- Complete automatic workflow for image alignment and stitching
- Feature detection and matching
- Automatic multi-image matching
- Global optimization (Bundle adjustment)
- Color calibration
- Image blending
- Each feature can be used separately, collection of useful algorithms
- Support for embedding in UI
- 16-bit color depth support
- Supports over 50 image formats including JPEG 2000, HD Photo, HDR formats and RAW camera formats
- Multi-core parallel processing support
- Parallel image processing
- Easy to use heterogeneous computing (multi-core CPUs, CUDA GPUs, OpenCL)
- Demos and command-line application included
- Compatible with .NET 4.0/4.5, 100% managed code (C#)
- Both 32-bit and 64-bit, strong-named, digitally signed DLL
- Full feature list...
Automatic image stitching
SharpStitch is able to align and blend images from scans, microscopes, aerial photography and handheld cameras (rotational panoramas). Parametric motion can be restricted to 3D rotation, skewing, scaling, rotation or just pure translation.
Feature detection and matching
Feature detection is robust to rotation, scale changes and blur. It is also partially robust to viewpoint changes and JPEG artifacts. Detected features are "described" with vectors of numbers so they can be matched. Each feature is also given information about its orientation, scale, strength and image gradients. Number of features can be limited by various methods including Adaptive Non-Maximal Suppression (ANMS).
SharpStitch includes reliable methods for translation, isometry, similarity, affine, rotation and homography estimation. The estimation makes use of robust estimation combined with nonlinear refinement and guided matching.
Automatic multi-image matching
Both feature matching and multi-image matching is performed on pre-filtered sets of corresponding feature pairs and the results are further checked to remove false positives. SharpStitch is able to process unordered sets of images and find mosaics in them.
Global optimization (Bundle adjustment)
SharpStitch can refine image positions and other parameters jointly for the whole mosaic. Any possible misregistration errors are smoothed out with this process.

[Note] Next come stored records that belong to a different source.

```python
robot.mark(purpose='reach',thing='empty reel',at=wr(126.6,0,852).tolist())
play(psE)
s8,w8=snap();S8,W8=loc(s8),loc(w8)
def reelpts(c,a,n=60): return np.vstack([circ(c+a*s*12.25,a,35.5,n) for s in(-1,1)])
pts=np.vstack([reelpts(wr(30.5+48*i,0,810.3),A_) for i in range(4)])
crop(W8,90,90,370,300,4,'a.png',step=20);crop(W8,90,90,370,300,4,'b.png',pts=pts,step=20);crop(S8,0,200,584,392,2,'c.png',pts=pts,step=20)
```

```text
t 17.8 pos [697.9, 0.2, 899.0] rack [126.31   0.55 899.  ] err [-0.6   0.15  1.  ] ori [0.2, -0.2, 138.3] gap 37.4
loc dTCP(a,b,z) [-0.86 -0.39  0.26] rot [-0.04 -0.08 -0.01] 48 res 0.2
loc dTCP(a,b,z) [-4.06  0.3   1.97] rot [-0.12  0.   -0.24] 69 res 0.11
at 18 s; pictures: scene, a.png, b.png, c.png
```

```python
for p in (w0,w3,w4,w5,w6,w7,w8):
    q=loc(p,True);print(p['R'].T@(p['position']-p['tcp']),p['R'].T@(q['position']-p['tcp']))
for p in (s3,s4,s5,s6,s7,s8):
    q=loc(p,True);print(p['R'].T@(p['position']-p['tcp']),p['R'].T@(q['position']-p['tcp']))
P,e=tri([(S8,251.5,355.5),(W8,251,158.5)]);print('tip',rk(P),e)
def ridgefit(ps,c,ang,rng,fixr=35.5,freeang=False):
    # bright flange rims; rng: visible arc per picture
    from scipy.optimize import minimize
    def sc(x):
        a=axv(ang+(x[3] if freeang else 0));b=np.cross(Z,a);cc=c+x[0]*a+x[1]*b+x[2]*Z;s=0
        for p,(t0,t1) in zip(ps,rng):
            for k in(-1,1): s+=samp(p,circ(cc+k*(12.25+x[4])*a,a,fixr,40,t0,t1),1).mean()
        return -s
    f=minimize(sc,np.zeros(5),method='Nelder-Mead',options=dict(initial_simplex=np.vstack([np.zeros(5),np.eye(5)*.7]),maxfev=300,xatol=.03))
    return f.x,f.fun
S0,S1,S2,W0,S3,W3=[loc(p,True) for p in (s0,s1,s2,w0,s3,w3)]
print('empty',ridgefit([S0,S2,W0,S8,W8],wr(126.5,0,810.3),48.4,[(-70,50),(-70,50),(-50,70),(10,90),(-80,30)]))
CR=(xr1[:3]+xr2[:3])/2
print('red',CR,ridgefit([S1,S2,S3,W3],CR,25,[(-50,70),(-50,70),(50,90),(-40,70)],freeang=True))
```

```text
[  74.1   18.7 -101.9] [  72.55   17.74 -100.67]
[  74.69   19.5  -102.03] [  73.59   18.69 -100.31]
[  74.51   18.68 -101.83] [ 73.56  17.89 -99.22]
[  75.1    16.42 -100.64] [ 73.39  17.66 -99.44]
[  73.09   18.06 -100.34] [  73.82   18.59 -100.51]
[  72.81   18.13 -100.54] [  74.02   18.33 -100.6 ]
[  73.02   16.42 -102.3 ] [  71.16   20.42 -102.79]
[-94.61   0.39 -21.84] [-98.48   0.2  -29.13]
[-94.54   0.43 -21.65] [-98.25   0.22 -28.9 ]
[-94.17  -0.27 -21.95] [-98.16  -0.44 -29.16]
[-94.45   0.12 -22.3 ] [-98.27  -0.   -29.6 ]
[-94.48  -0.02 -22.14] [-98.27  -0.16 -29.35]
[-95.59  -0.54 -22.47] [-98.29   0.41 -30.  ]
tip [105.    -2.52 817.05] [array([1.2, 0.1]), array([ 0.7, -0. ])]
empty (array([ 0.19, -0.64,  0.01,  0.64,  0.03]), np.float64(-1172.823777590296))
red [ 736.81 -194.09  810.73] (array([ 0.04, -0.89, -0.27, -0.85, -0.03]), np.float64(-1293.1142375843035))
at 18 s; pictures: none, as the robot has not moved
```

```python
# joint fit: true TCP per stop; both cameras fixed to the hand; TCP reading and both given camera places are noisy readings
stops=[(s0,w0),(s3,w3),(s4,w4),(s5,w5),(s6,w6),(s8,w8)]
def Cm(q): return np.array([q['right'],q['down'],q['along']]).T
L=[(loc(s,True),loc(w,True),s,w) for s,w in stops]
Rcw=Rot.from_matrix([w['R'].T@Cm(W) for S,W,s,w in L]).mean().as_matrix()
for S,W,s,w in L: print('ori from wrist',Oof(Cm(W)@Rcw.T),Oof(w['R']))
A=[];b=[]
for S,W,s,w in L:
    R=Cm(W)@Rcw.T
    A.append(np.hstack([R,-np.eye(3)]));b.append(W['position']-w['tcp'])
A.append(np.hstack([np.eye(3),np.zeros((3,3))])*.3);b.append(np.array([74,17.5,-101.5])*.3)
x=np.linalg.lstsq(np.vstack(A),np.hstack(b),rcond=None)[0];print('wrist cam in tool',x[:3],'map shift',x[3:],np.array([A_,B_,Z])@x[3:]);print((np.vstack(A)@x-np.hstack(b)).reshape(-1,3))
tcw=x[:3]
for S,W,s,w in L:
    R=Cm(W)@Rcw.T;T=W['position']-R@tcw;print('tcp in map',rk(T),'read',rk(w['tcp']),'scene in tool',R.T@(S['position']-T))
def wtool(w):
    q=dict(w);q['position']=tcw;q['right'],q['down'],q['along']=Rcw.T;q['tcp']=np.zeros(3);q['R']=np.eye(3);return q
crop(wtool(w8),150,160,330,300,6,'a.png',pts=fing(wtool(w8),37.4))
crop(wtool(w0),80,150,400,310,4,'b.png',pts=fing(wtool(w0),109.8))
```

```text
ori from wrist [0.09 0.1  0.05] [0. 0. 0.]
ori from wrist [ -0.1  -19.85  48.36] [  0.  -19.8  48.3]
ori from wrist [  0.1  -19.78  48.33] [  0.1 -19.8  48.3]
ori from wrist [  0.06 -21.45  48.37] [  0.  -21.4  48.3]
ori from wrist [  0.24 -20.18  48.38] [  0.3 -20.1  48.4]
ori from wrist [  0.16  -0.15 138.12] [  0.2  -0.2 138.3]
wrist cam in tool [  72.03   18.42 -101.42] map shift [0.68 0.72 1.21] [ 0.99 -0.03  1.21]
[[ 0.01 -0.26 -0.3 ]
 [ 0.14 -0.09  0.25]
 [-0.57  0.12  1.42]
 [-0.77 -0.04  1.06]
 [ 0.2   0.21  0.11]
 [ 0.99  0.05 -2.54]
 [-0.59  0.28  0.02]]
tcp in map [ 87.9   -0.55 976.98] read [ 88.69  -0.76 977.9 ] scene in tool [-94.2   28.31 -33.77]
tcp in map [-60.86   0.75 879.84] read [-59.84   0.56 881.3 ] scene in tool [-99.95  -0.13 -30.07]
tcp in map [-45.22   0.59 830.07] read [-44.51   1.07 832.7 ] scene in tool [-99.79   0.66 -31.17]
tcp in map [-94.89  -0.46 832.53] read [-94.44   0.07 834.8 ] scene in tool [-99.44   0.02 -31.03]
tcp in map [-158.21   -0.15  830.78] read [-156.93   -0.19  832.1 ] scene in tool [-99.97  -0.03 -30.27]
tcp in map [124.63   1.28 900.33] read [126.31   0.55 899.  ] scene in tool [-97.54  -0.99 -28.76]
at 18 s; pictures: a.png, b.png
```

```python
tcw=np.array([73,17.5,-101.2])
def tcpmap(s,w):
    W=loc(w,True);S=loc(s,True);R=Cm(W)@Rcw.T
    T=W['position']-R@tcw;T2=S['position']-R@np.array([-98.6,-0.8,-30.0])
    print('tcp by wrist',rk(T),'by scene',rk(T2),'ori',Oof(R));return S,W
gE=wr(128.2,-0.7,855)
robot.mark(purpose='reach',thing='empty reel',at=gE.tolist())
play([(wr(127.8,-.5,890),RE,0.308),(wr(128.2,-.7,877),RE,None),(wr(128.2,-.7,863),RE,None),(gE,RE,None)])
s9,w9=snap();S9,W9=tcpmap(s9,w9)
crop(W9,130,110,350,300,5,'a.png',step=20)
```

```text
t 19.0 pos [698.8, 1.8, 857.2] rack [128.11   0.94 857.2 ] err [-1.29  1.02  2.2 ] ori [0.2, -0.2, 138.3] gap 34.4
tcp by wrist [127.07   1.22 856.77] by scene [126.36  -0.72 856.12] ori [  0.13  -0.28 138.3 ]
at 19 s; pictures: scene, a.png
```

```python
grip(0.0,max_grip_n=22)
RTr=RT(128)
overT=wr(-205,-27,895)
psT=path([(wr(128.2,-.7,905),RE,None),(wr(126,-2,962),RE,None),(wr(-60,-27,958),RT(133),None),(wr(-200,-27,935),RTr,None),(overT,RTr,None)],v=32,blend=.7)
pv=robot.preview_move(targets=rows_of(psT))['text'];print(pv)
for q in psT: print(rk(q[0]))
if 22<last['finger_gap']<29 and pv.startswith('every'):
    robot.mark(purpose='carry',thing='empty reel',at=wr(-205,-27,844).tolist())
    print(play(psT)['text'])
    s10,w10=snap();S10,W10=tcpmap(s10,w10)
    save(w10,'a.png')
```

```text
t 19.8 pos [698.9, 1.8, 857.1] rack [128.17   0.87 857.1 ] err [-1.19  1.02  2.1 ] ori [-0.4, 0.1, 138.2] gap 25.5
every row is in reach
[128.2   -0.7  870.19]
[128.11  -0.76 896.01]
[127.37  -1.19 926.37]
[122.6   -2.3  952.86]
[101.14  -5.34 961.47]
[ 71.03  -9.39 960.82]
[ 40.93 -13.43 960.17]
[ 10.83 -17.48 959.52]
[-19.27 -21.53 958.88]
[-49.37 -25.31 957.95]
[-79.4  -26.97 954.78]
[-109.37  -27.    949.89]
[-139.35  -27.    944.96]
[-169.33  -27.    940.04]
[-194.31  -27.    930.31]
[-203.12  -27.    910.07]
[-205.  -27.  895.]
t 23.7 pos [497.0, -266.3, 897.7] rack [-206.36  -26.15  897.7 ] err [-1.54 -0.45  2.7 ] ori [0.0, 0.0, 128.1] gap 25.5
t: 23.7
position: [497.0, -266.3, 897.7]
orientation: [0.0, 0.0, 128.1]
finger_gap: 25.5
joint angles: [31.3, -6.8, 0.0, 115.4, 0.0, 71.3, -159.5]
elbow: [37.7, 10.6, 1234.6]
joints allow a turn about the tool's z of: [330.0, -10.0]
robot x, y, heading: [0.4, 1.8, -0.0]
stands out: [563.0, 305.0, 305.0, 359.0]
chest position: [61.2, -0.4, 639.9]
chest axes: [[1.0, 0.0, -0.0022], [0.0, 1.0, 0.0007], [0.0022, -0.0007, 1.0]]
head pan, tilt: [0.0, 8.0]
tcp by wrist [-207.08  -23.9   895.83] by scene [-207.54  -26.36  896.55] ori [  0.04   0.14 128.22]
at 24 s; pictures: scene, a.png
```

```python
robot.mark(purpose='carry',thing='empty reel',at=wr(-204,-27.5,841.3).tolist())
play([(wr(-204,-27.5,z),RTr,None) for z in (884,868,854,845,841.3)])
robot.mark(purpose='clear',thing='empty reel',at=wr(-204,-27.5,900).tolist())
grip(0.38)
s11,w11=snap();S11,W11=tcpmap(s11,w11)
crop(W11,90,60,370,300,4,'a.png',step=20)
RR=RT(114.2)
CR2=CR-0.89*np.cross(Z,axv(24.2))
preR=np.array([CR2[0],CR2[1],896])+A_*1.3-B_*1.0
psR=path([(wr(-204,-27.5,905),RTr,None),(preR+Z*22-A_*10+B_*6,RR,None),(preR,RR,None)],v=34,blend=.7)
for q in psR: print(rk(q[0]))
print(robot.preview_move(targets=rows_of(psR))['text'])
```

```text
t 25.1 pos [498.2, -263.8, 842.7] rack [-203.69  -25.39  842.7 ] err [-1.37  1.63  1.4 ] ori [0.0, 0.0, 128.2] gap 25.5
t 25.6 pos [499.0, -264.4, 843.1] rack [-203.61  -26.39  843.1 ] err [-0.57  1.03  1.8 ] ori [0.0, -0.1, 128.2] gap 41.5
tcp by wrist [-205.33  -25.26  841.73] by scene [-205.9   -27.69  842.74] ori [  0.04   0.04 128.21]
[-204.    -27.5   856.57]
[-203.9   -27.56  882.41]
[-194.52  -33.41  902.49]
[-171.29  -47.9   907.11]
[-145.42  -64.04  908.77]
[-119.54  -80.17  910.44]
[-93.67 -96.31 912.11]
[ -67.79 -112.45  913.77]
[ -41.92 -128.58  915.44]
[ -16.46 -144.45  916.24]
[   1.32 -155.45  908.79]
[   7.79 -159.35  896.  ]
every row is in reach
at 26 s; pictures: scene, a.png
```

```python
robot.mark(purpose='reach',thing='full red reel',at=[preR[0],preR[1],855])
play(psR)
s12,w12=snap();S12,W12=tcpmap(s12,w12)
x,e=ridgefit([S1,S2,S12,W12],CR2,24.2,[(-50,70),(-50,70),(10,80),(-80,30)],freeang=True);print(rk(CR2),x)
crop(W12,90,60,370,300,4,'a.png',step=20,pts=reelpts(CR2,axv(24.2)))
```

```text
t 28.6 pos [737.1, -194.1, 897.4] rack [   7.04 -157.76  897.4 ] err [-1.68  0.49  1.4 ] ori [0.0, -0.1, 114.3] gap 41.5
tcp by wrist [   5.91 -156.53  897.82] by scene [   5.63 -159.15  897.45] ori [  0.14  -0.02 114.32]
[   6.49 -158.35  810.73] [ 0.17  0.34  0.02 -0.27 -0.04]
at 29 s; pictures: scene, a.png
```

Photometric calibration parameters can be computed and applied to images to reduce effects of automatic exposure, vignetting and other effects. Calibration also improves blending by removing banding artifacts caused by strong vignetting and abrupt low frequency changes (e.g. when sky color changes abruptly due to exposure variation).
Rotational mosaics have curved appearance when taken by handheld cameras or using tripods which are even slightly tilted. This effect can be removed in SharpStitch by computing and applying global rotation (additional rotation of the whole mosaic can be further specified by the user).
SharpStitch provides various blending algorithms for different purposes. Image overlaps can be simply stacked on top of each other, averaged or blended with multiband (pyramid) blending algorithm. Blending masks can be constant (each image is given same weight at any place), transitional or seam-based. The seams are computed such that they minimize differences between images.
This can handle complicated mosaics consisting of moving objects.
Collection of useful algorithms
We have implemented a collection of helper algorithms in SharpStitch. Most of them are general-purpose and you can use them for your own tasks. These algorithms include:
- Fast approximate nearest-neighbor searching
- Fast max-flow/min-cut algorithm
- Levenberg-Marquardt nonlinear unconstrained optimization
- Finding largest inscribed rectangle for automatic cropping of image mosaics
- Template matching
- Distance Transform, Fast Watershed Transform
- and more...
Support for embedding in UI
SharpStitch library contains classes wrapping the entire stitching process. They support asynchronous processing on background, progress reporting and cancellation.
The demo package contains sample Windows Forms application demonstrating image stitching on UI.